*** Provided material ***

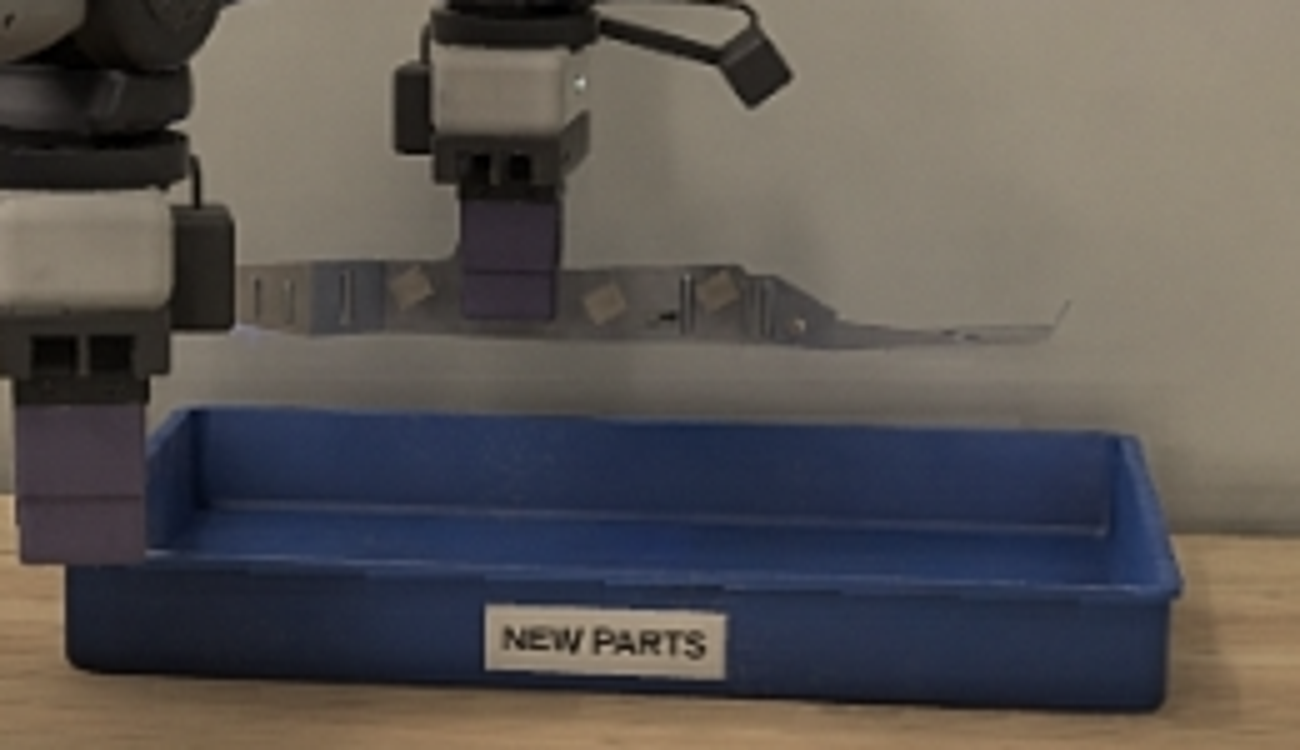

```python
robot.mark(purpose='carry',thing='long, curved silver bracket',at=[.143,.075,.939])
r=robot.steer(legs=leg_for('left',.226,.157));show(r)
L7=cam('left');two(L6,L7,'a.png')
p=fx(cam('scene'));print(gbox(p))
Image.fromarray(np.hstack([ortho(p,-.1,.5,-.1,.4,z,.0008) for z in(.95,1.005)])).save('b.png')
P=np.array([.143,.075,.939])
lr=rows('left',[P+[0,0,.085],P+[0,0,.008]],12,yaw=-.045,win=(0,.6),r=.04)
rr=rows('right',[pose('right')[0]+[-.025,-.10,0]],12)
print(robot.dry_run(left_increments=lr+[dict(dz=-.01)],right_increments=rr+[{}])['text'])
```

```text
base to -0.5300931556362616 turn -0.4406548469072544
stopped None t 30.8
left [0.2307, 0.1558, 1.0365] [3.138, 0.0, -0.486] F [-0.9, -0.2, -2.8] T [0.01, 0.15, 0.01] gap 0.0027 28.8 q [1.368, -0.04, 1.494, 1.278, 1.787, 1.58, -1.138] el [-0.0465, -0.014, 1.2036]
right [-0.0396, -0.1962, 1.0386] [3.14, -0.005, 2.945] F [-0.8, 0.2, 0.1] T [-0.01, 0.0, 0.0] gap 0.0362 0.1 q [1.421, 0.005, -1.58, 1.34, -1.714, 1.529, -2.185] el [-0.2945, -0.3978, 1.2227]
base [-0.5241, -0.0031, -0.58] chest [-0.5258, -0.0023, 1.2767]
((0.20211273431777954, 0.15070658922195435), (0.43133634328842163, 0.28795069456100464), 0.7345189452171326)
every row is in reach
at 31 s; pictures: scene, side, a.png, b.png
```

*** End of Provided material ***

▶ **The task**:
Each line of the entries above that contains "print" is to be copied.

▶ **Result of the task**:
p=fx(cam('scene'));print(gbox(p))
print(robot.dry_run(left_increments=lr+[dict(dz=-.01)],right_increments=rr+[{}])['text'])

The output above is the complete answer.